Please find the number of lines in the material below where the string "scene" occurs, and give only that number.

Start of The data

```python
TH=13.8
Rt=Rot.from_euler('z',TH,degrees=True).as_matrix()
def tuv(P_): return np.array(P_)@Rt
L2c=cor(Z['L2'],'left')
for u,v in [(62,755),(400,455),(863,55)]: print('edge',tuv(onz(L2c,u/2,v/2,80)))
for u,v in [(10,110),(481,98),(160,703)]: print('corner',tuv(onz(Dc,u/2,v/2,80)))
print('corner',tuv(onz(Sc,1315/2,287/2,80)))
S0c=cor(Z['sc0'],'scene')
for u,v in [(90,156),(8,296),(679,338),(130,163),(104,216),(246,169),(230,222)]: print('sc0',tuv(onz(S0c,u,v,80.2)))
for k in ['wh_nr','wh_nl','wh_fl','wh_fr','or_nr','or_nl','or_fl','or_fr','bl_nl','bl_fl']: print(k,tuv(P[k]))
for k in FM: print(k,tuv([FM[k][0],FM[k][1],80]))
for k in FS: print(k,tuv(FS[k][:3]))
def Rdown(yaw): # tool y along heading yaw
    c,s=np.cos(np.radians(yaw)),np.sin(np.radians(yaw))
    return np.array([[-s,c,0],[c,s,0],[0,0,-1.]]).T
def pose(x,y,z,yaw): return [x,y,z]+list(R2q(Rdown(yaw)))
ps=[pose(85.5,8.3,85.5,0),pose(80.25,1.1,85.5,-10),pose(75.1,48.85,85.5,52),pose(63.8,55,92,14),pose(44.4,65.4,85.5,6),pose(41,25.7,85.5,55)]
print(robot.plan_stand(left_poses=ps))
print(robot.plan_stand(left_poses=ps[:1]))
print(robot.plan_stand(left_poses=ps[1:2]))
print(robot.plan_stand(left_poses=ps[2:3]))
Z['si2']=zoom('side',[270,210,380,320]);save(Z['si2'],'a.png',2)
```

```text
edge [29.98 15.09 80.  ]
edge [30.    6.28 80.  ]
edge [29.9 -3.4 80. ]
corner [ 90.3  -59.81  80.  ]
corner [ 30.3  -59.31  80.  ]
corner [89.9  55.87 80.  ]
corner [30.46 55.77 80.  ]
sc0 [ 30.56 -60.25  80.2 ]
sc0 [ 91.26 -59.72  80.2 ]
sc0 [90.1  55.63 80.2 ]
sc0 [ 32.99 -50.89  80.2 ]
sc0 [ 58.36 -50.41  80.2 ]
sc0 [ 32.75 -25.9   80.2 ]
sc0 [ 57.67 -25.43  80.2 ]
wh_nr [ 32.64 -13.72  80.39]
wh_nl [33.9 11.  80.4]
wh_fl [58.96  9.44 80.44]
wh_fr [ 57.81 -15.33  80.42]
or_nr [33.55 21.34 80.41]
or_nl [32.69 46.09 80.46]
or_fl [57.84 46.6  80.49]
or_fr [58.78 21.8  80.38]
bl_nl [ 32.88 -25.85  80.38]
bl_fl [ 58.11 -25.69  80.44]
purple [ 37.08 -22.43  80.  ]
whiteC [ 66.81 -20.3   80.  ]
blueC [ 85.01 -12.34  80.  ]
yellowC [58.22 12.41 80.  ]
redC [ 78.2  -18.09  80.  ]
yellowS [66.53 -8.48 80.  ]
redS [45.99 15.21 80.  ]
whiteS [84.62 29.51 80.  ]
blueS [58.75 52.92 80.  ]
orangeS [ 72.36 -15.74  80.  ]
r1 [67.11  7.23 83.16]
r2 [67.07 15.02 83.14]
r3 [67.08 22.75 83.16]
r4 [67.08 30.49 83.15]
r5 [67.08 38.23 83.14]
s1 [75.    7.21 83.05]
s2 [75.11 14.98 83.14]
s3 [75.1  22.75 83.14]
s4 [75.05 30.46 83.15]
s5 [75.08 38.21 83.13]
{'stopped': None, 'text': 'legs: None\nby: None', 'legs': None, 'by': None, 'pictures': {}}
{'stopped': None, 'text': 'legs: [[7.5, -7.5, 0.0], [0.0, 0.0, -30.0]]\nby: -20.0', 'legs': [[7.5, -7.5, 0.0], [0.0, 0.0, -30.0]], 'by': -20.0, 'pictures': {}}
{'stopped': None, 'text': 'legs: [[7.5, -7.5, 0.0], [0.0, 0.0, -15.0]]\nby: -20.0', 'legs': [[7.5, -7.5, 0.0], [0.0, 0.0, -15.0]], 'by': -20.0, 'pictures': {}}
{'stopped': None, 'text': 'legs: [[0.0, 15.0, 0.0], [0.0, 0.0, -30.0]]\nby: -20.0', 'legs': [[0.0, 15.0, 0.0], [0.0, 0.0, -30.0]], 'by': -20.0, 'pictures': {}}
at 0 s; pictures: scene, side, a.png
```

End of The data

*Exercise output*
2